Value per part = $250 ÷ 5 = $50
Part A = $50 × 3 = $150
Part B = $50 × 2 = $100
Check: $150 + $100 = $250 ✓
Common ratio examples across contexts
| Context | Ratio | Simplified | Meaning |
|---|---|---|---|
| Aspect ratio | 16:9 | 16:9 | Widescreen display standard |
| Map scale | 1:50000 | 1:50000 | 1 cm = 500 m on the map |
| Recipe scaling | 2:3 | 2:3 | Flour to sugar ratio |
| Profit sharing | 60:40 | 3:2 | Partner A gets 60%, B gets 40% |
| Mortar mix | 1:3 | 1:3 | 1 part cement, 3 parts sand |
| Golden ratio | 1.618:1 | — | Beauty in art and architecture |
| Photo print | 4:6 | 2:3 | Standard 4×6 inch photo |
| Probability | 1:4 | 1:4 | 1 in 5 chance (20%) |
Ratio vs. fraction vs. percentage
Ratios, fractions, and percentages all express relationships between quantities; they are different representations of the same information:
| Ratio | Fraction | Decimal | Percentage |
|---|---|---|---|
| 1:1 | 1/2 | 0.5 | 50% |
| 1:3 | 1/4 | 0.25 | 25% |
| 3:1 | 3/4 | 0.75 | 75% |
| 1:4 | 1/5 | 0.20 | 20% |
| 2:3 | 2/5 | 0.40 | 40% |
| 3:2 | 3/5 | 0.60 | 60% |
The fraction is A/(A+B) — the share of the first part relative to the total.
The GCD algorithm (Euclidean method)
The Greatest Common Divisor is found by the Euclidean algorithm — repeatedly replacing the larger number with the remainder of dividing the larger by the smaller, until the remainder is zero:
48 = 2 × 18 + 12 → GCD(18, 12)
18 = 1 × 12 + 6 → GCD(12, 6)
12 = 2 × 6 + 0 → GCD = 6
48 : 18 ÷ 6 = 8 : 3 (simplified)
Scaling ratios for recipes and models
Ratios are perfect for scaling any recipe or model. Given an original ratio and a desired scale factor, multiply both parts by the factor:
Scaling to 10 servings (factor = 2.5):
flour = 2 × 2.5 = 5 cups
sugar = 3 × 2.5 = 7.5 cups
Use the Scale factor input in Simplify mode to compute scaled values instantly. The calculator shows the simplified form alongside the scaled form so you can choose the most useful representation.

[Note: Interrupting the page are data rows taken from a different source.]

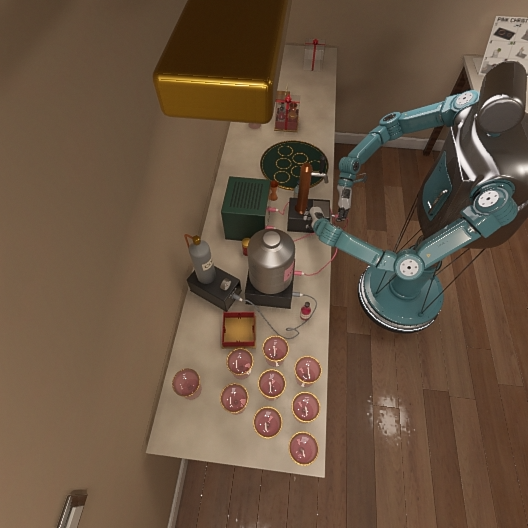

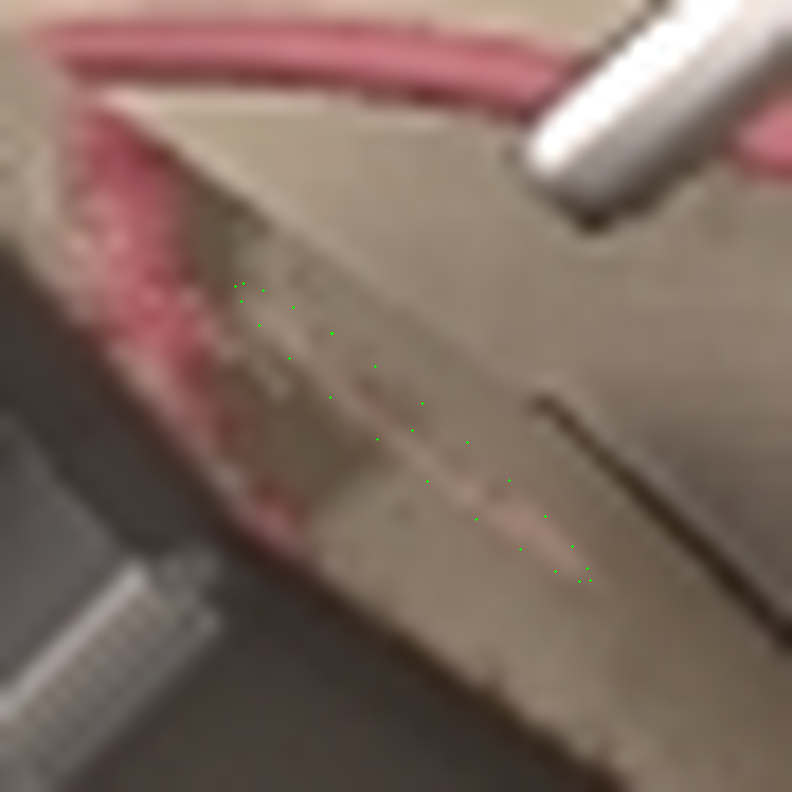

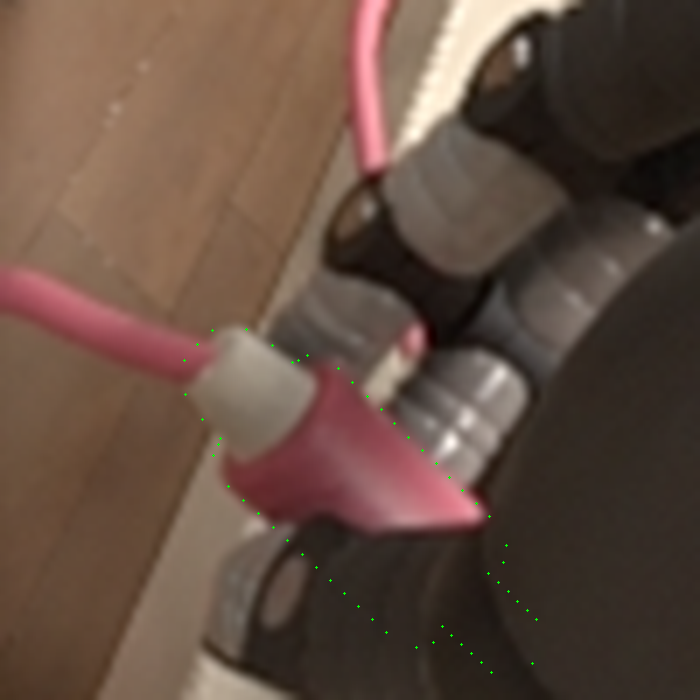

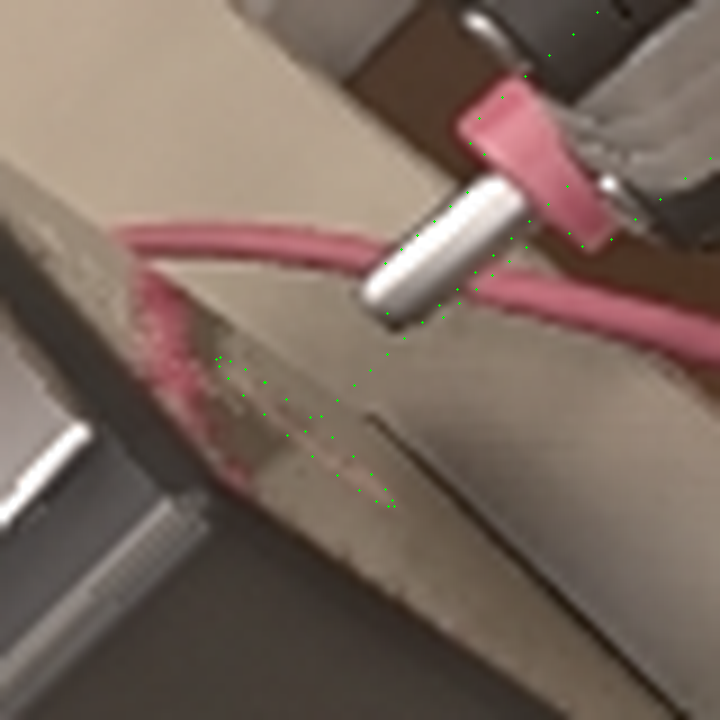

Worked proportion examples
Proportions appear constantly in everyday problem-solving:
- Speed and distance: If a car travels 120 km in 2 hours, how far does it travel in 5 hours? 120:2 = ?:5 → ? = 120 × 5 / 2 = 300 km.
- Currency conversion: If £1 = $1.27, how many dollars is £350? 1:1.27 = 350:? → ? = 1.27 × 350 / 1 = $444.50.
- Scaling diagrams: A blueprint at 1:50 shows a room as 6 cm. Real dimension = 6 × 50 = 300 cm = 3 metres.
- Ingredient substitution: A recipe calls for 2 eggs per 3 cups of flour. For 5 cups, how many eggs? 2:3 = ?:5 → ? = 2 × 5 / 3 = 3.33 eggs.